Anwar Ibrahim & Zainah Anwar (SIS) tandatangan surat sokong Presiden Barack Obama

March 10, 2009

President Barack Hussein Obama
The White House
1600 Pennsylvania Avenue, NW
Washington, DC 20500

Dear Mr. President:

First of all, congratulations on your victory in November. Like so many others throughout the world, we find ourselves both hopeful and inspired. Your election is proof of America’s continued promise as a land of opportunity, equality, and freedom.

Your presidency presents a historic opportunity to chart a new course in foreign affairs, and particularly in the troubled relationship between the United States and the Muslim world.

We are heartened by your promise to listen to and understand the hopes and aspirations of Arabs and Muslims. By shutting down Guantanamo Bay and forbidding torture, your administration will inspire greater confidence between the United States and the Muslim world.

Last month, in your first major interview, millions of Arabs heard your call for mutual respect on one of the Middle East’s most watched television channels.

They were encouraged to find that you hold a resolution to the Israel-Palestinian conflict as an urgent priority, as evidenced by the appointment of Senator George Mitchell as your envoy.

Reaching out to the people of the region so early on in your presidency is a step of no small significance. But it is a step that must be followed by concrete policy changes.

Improving relations between the United States and Middle Eastern nations is not simply a matter of changing some policies here and there. For too long, U.S. policy toward the Middle East has been fundamentally misguided.

The United States, for half a century, has frequently supported repressive regimes that routinely violate human rights, and that torture and imprison those who dare criticize them and prevent their citizens from participation in peaceful civic and political activities.

U.S. support for Arab autocrats was supposed to serve U.S. national interests and regional stability. In reality, it produced a region increasingly tormented by rampant corruption, extremism, and instability.

In his second inaugural address, President Bush pledged that the United States would no longer support tyrants and would stand with those activists and reformers fighting for democratic change.

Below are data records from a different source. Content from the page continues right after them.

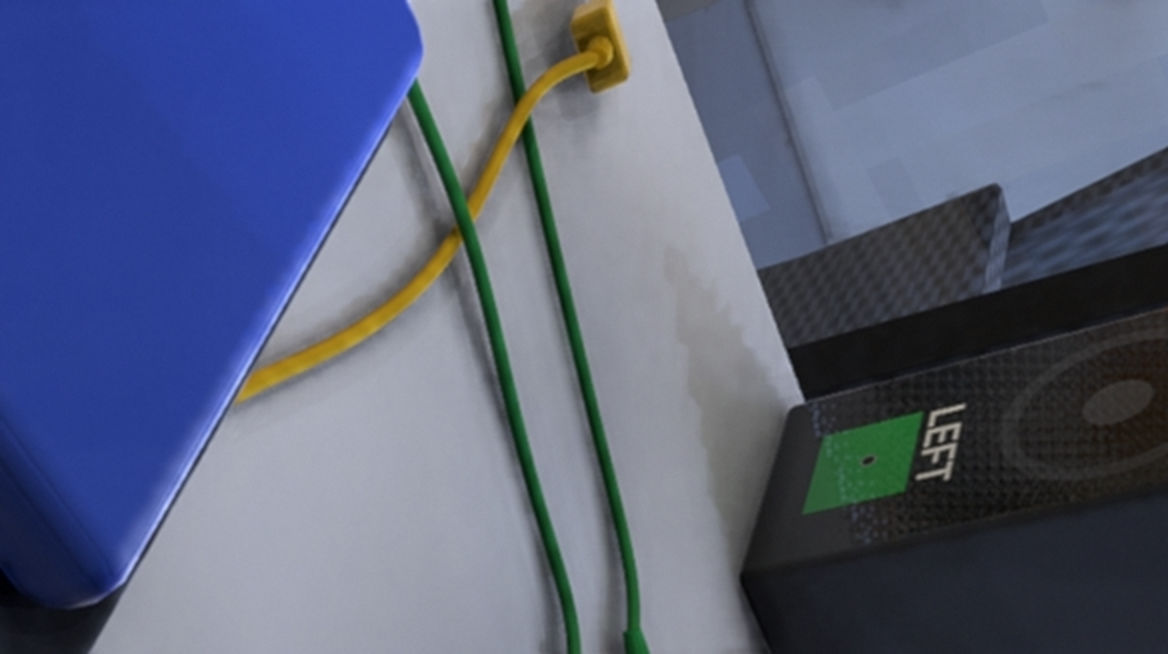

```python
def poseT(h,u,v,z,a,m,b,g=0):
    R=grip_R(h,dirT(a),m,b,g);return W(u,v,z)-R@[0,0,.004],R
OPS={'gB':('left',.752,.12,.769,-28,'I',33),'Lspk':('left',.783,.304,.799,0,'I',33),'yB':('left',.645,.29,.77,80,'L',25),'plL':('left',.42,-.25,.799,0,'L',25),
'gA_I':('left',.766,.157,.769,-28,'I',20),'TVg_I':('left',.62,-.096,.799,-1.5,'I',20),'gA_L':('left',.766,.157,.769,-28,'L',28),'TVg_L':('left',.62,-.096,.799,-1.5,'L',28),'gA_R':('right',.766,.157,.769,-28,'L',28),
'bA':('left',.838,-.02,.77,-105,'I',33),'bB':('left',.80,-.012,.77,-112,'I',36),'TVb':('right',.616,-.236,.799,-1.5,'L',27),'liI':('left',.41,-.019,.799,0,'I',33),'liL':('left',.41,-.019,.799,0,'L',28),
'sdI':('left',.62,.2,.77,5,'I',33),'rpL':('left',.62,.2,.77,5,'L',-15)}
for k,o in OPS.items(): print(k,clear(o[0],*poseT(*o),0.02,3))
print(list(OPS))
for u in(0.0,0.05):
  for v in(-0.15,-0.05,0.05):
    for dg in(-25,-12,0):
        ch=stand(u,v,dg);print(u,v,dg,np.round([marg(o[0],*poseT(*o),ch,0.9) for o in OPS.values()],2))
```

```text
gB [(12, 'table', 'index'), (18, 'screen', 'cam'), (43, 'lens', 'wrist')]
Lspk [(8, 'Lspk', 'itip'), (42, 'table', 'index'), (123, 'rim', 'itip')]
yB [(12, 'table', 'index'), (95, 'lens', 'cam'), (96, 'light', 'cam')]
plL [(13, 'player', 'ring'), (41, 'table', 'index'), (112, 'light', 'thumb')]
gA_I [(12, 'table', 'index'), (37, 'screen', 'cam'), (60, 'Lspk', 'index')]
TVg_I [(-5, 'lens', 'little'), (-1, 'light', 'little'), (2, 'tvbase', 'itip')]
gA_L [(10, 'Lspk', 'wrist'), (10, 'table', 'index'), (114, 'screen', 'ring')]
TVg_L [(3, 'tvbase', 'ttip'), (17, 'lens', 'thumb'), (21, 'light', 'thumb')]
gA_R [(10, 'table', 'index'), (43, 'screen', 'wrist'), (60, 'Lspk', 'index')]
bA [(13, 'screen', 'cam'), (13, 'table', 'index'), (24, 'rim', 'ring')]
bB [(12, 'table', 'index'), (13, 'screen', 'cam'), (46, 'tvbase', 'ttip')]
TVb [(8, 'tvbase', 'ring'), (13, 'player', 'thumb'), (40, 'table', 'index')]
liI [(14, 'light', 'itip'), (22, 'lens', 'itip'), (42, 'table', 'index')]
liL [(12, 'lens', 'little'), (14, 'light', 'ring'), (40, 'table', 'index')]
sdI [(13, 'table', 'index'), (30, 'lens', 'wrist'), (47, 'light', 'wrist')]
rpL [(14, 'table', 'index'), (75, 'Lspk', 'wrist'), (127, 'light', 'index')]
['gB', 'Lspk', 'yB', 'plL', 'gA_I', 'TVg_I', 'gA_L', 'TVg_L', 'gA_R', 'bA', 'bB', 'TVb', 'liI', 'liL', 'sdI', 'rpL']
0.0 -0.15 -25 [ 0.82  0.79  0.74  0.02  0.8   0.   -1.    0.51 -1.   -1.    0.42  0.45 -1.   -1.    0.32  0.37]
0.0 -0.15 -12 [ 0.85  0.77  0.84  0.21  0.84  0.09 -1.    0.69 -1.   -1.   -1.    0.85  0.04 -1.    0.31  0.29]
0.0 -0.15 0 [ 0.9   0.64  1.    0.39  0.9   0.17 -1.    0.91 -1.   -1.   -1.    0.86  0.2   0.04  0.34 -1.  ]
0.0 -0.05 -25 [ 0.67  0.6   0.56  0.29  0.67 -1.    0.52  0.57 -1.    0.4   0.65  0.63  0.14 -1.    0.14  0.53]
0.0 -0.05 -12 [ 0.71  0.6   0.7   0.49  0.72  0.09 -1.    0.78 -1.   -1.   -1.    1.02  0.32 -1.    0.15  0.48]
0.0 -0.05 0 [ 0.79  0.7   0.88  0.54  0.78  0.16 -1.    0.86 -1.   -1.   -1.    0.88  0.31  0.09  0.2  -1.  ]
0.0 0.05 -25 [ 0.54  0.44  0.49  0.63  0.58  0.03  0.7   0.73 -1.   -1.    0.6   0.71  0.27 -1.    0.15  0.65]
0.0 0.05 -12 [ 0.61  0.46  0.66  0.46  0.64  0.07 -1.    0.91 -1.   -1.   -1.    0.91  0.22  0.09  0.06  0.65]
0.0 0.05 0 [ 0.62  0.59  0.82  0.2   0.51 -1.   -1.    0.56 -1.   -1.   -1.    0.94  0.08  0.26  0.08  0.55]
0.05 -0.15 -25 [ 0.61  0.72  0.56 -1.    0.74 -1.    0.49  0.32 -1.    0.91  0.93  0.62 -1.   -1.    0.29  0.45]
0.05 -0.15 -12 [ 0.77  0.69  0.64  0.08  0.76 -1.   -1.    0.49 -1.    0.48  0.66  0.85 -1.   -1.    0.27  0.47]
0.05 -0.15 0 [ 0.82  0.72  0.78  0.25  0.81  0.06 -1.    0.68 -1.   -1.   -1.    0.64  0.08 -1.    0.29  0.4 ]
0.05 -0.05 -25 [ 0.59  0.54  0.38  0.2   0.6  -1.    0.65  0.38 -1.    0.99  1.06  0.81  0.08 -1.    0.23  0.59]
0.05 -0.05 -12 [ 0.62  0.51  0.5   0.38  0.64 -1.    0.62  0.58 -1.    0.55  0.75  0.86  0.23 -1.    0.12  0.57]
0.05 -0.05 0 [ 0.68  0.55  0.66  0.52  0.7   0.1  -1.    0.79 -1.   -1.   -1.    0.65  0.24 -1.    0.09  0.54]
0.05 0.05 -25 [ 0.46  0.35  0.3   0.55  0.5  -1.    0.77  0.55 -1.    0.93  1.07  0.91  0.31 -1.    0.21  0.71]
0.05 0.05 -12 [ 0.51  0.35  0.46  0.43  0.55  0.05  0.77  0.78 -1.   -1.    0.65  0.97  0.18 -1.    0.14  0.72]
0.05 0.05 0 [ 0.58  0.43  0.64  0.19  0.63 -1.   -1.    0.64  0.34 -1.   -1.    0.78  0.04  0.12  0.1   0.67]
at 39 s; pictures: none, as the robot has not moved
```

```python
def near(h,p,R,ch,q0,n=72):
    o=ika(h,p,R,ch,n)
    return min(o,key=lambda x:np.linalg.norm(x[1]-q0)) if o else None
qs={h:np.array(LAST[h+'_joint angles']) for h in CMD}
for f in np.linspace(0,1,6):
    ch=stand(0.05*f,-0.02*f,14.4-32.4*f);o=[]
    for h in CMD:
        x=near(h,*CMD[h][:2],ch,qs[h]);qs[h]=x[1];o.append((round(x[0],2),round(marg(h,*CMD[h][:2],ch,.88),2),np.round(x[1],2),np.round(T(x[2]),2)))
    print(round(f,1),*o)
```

The Bush administration, however, quickly turned its back on Middle East democracy after Islamist parties performed well in elections throughout the region.

This not only hurt the credibility of the United States, dismayed democrats and emboldened extremists in the region, but also sent a powerful message to autocrats that they could reassert their power and crush the opposition with impunity.

In order to rebuild relations of mutual respect, it is critical that the United States be on the right side of history regarding the human, civil, and political rights of the peoples of the Middle East.

There is no doubt that the people of the Middle East long for greater freedom and democracy; they have proven themselves willing to fight for it.

What they need from your administration is a commitment to encourage political reform not through wars, threats, or imposition, but through peaceful policies that reward governments that take active and measurable steps towards genuine democratic reforms.

Moreover, the US should not hesitate to speak out in condemnation when opposition activists are unjustly imprisoned in Egypt, Jordan, Saudi Arabia, Tunisia, or elsewhere.

When necessary, the United States should use its considerable economic and diplomatic leverage to put pressure on its allies in the region when they fail to meet basic standards of human rights.

We recognize that taking these steps will present both difficulties and dilemmas. Accordingly, bold action is needed today more than ever. For too long, American policy in the Middle East has been paralyzed by fear of Islamist parties coming to power.

Some of these fears are both legitimate and understandable; many Islamists advocate illiberal policies. They need to do more to demonstrate their commitment to the rights of women and religious minorities, and their willingness to tolerate dissent.

However, most mainstream Islamist groups in the region are nonviolent and respect the democratic process.

In many countries, including Turkey, Indonesia, and Morocco, the right to participate in reasonably credible and open elections has moderated Islamist parties and enhanced their commitment to democratic norms.

We may not agree with what they have to say, but if we wish to both preach and practice democracy, it is simply impossible to exclude the largest opposition groups in the region from the democratic process.

At the same time, to reduce the future of the region to a contest between Islamists and authoritarian regimes would be a mistake.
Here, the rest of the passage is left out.